At present there are in the region of 827,000 homeowners who have a mortgage that is larger than the value of their house. They are in negative equity.

But according to research by HML, one of the largest financial outsourcers in the UK and Ireland, this figure could double to nearly 1.7 million if house prices tumble by a further 10%.

If this happens 23.8% of those in negative equity will be below the age 0f 30 and another 23% will be under 40.

Northern Ireland would suffer the worst with negative equity rates there hitting 30% of mortgage holders. And the North West of England would have well over 213,000 homeowners in negative equity, the largest regional amount in the UK.

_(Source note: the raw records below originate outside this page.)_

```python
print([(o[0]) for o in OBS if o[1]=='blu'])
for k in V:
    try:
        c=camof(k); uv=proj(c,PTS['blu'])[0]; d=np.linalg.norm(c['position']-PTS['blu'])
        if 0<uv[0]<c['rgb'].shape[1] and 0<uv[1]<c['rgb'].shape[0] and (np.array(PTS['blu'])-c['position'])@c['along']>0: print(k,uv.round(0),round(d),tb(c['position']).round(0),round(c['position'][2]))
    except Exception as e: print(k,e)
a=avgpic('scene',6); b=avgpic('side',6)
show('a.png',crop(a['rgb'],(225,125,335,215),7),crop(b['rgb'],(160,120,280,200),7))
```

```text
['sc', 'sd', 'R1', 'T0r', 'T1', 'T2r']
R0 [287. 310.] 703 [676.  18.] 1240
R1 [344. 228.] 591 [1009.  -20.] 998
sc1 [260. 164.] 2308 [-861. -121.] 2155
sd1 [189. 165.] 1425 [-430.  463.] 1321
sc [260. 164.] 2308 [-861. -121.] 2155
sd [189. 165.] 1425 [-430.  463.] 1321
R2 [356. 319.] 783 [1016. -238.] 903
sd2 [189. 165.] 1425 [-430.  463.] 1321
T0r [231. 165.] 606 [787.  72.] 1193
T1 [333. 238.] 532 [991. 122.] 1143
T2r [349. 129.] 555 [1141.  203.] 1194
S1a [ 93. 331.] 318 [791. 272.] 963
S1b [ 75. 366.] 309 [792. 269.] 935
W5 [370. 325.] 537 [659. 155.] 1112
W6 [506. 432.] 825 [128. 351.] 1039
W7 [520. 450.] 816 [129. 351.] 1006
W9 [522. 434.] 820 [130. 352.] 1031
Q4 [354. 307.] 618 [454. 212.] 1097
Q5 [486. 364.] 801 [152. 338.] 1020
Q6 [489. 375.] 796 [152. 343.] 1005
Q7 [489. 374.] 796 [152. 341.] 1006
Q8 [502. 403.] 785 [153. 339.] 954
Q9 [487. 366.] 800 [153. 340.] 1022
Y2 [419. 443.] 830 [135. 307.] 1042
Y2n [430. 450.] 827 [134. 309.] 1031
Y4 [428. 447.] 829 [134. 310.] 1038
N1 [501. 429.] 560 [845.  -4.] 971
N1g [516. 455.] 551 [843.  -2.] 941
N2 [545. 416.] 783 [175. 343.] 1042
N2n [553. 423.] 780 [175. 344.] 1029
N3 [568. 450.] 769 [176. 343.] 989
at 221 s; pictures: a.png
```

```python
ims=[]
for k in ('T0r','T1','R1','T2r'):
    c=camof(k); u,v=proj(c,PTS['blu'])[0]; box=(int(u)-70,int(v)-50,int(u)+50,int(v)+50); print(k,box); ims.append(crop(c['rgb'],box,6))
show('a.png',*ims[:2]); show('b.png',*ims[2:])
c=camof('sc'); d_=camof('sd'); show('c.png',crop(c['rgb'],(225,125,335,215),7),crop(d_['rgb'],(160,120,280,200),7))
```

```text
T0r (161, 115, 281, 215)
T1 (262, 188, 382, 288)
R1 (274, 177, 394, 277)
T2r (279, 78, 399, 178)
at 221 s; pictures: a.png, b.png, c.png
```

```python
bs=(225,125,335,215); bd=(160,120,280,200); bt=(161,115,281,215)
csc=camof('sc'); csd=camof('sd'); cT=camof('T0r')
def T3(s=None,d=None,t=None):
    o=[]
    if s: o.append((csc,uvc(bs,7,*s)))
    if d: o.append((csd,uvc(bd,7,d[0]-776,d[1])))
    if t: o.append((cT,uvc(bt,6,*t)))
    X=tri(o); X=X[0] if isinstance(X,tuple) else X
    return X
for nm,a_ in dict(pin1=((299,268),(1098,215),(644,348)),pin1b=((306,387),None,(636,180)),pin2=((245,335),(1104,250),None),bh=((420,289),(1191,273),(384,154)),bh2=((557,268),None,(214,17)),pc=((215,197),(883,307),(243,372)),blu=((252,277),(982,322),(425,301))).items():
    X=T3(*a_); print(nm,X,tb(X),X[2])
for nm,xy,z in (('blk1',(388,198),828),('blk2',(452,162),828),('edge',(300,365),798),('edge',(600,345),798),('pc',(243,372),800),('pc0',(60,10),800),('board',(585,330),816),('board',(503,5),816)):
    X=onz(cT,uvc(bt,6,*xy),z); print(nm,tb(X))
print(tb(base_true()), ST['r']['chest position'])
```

As HML points out, this is a cigarette paper thin amount from the record numbers of those in negative equity after the housing crash of the early 1990s when there were 1.8 million households so affected.

This of course is without factoring in any unsecured debt that these householders have.

This has further repercussions when you realise that these people are locked into their houses and will find it extremely difficult to move, which will have an effect on the economy as labour movement becomes harder.

Even renting out their houses so they can move and rent elsewhere to change areas could be difficult unless lenders are very accommodating.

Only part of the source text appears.